A humanidade continua a evoluir e o comércio acompanha esta evolução. Entretanto, na Idade Medieval nascem os grandes Estados Nacionais monárquicos. Estes estados são representados pela figura do monarca absoluto, o qual mantém total controle de seus súditos e dos direitos destes. Ocorre, neste momento, uma estagnação das normas comerciais.

Somente a partir da Revolução Francesa inicia-se o combate ao monopólio das corporações, bem como é estabelecida a liberdade de trabalho e de comércio. Em 1804 é editado o Código Civil Francês e em 1808 o Código Comercial Francês. É o início da segunda fase do Direito Comercial.

Neste momento nasce o sistema jurídico baseado na intervenção estatal. Este sistema tem como finalidade disciplinar as relações jurídico-comerciais.

O Código Comercial francês estabelece quais são os atos de comércio. Com esta previsão legal, este código divide o direito privado em: direito comercial e direito civil.

Nesse momento é criada a teoria dos atos de comércio. Esta teoria consiste em atribuir a quem pratique os denominados atos de comércio a qualidade de comerciante. Nestes casos devem ser utilizadas as normas provenientes do Código Comercial.

É importante demonstrar que a mercantilidade, antes definida pela qualidade do sujeito (o direito comercial era o direito aplicável aos membros das Corporações de Ofício), passa a ser definida pelo ato praticado (os atos de comércio).

Os atos mistos, também chamados de atos unilaterais comerciais, são o grande problema desta fase do direito comercial. E quais são estes atos? Eram os atos comerciais para apenas uma das partes.

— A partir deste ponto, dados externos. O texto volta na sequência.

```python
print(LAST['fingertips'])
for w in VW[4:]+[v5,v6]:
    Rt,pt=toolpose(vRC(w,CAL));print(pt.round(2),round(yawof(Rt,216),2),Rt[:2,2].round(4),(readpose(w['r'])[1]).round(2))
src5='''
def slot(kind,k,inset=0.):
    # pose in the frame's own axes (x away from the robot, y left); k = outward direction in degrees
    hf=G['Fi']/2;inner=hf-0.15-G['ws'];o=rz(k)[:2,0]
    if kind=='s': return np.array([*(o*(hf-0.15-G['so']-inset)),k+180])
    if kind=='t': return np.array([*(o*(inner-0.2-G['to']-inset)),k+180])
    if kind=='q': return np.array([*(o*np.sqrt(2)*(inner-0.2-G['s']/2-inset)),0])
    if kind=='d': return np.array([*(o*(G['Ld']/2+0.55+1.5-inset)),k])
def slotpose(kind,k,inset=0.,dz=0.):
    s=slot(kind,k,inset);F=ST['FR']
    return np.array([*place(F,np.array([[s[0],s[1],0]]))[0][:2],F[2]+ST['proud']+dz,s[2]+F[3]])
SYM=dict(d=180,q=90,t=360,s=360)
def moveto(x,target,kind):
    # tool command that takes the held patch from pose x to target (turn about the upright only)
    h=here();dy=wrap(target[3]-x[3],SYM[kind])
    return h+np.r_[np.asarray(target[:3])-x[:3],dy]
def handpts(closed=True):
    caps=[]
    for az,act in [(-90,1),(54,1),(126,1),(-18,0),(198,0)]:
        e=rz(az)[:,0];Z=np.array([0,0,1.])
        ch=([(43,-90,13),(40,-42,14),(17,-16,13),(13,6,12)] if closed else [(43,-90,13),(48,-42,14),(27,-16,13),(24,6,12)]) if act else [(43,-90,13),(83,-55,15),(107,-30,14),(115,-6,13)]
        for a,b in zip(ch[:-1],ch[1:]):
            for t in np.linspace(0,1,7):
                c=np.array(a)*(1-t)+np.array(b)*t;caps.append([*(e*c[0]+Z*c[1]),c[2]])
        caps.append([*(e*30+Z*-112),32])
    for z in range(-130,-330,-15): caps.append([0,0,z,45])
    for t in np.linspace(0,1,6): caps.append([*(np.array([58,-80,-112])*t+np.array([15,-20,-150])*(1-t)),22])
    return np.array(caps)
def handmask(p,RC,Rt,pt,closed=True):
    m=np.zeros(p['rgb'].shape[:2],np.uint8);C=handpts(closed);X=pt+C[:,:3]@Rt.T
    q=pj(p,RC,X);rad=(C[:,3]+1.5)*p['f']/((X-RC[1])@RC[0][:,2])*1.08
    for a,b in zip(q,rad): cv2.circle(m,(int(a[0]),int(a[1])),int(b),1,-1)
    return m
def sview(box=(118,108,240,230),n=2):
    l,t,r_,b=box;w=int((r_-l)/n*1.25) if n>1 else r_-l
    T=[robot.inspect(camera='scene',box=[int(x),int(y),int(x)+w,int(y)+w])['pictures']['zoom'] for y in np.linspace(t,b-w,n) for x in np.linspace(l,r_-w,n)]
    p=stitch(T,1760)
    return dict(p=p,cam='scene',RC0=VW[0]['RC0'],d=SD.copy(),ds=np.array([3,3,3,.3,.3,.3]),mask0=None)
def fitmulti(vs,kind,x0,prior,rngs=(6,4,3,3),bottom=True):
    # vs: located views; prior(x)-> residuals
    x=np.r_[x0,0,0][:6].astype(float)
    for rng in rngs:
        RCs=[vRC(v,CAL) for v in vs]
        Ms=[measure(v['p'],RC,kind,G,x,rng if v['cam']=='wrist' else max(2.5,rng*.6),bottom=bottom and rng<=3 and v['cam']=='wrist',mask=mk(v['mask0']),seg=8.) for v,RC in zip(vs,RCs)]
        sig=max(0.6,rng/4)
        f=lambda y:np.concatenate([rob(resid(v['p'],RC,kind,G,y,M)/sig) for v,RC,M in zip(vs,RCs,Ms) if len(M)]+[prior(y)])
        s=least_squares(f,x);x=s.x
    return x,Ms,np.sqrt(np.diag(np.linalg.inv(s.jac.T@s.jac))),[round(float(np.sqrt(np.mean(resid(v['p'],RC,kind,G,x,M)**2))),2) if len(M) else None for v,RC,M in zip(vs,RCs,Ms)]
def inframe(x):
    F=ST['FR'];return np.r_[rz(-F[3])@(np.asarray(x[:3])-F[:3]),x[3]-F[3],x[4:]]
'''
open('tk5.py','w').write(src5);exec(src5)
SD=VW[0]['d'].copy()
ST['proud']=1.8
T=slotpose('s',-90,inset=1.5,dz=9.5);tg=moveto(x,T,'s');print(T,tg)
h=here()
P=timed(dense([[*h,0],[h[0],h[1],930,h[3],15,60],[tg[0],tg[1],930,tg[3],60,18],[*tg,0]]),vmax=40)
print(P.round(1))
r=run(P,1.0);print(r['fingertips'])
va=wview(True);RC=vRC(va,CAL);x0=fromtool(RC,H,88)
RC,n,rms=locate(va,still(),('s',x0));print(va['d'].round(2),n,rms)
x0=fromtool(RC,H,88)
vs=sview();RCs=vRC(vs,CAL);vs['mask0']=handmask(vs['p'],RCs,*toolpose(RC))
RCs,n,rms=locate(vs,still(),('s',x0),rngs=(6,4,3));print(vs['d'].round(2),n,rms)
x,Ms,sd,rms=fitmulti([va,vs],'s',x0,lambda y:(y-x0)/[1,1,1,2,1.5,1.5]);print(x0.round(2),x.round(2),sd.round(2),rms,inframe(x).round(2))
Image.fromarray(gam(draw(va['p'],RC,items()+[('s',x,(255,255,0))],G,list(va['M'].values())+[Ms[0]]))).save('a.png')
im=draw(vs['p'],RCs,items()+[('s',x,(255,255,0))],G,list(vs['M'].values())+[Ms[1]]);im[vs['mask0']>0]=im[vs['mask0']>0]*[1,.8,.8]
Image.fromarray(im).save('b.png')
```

Na venda de produtos aos consumidores, o ato era comercial para o comerciante vendedor e civil para o consumidor adquirente.

A terceira fase inicia-se em plena 2ª. Guerra Mundial, ou seja, mais de 100 anos após a edição dos Códigos Franceses.

Em 1942, a Itália edita o seu Código Civil. Neste código está inserido um novo delimitador do direito comercial: a teoria da empresa.

O direito comercial não se limitaria mais a regular apenas as relações jurídicas em que ocorria a prática de um determinado ato definido em lei como ato de comercio. A teoria da empresa faz com que o direito comercial se ocupe com uma forma específica de exercer uma atividade econômica: a forma empresarial.

A quarta fase tem início com o novo Código Civil brasileiro, instituído pela Lei nº 10.406/02. O direito pátrio abandonou a teoria dos atos de comércio (teoria francesa) e adota a teoria da empresa (teoria italiana).

O novo Código Civil derroga grande parte do Código Comercial brasileiro de 1850 e, desta forma, unifica o direito privado. O Livro II, Título I deste código trata do “Direito da Empresa”.

Dessa forma, desaparece a figura do comerciante e surge a figura do empresário. Nesta mesma linha de raciocínio, desaparece a sociedade comercial e surge a sociedade empresarial.

A única matéria não revogada pelo novo Código Civil refere-se ao comércio marítimo.


Fases Históricas:

1 - Fase Subjetiva (centraliza-se na idéia de sujeito): é o direito dos comerciantes. Se o ato é praticado por um individuo e um comerciante, este é um ato de comércio.

2 - Fase Objetiva (a norma jurídica passou a regular o ato de comércio): é o direito dos atos de comércio.

3 - Fase Eclética: o Direito Comercial é o direito das duas visões.

4 - Fase Moderna: é o direito das empresas e dos empresários comerciais.